Efficient Matching for Recognition and Retrieval

Date and Time
Tuesday, March 28, 2006 - 4:00pm to 5:30pm
Location
Fine Hall 101
Type
Colloquium
Speaker
Kristen Grauman, from MIT
Host
Thomas Funkhouser
Local image features have emerged as a powerful way to describe images of objects and scenes. Their stability under variable image conditions is critical for success in a wide range of recognition and retrieval applications. However, comparing images represented by their collections of local features is challenging, since each set may vary in cardinality and its elements lack a meaningful ordering. Existing methods compare feature sets by searching for explicit correspondences between their elements, which is too computationally expensive in many realistic settings.
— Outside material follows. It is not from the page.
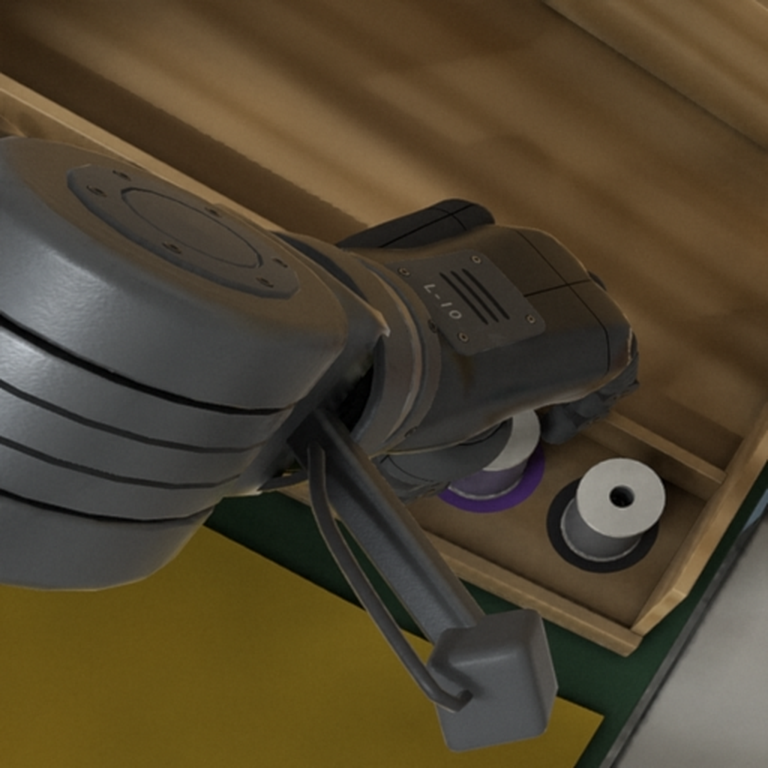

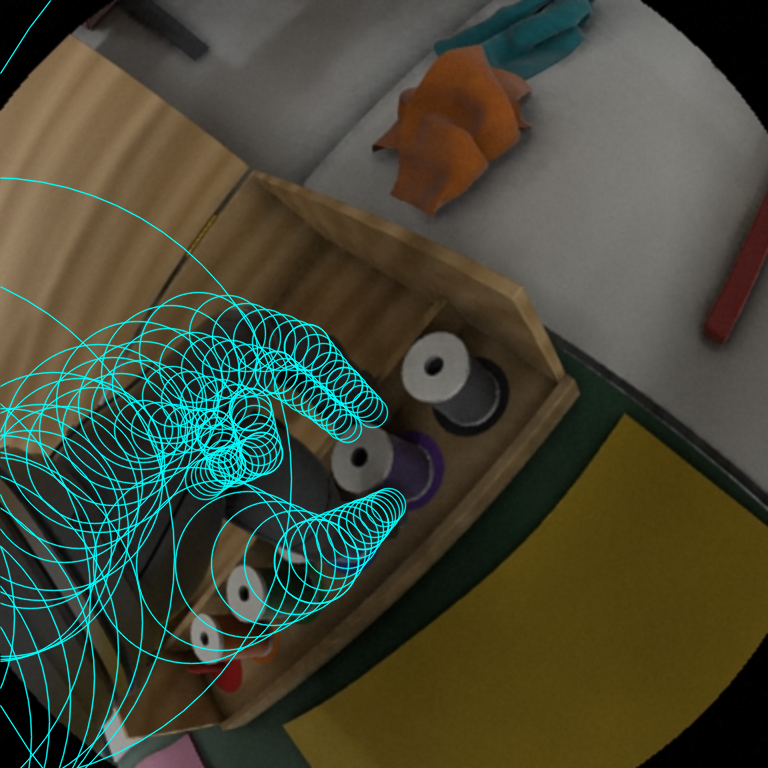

I will present the pyramid match, which efficiently forms an implicit partial matching between two sets of feature vectors. The matching has linear time complexity, naturally forms a Mercer kernel, and is robust to clutter or outlier features, a critical advantage for handling images with variable backgrounds, occlusions, and viewpoint changes. I will show how this dramatic increase in performance enables accurate and flexible image comparisons to be made on large-scale data sets, and removes the need to artificially limit the size of images' local descriptions. As a result, we can now access a new class of applications that relies on the analysis of rich visual data, such as place or object recognition and meta-data labeling. I will provide results on several important vision tasks, including our algorithm's state of the art recognition performance on a challenging data set of object categories.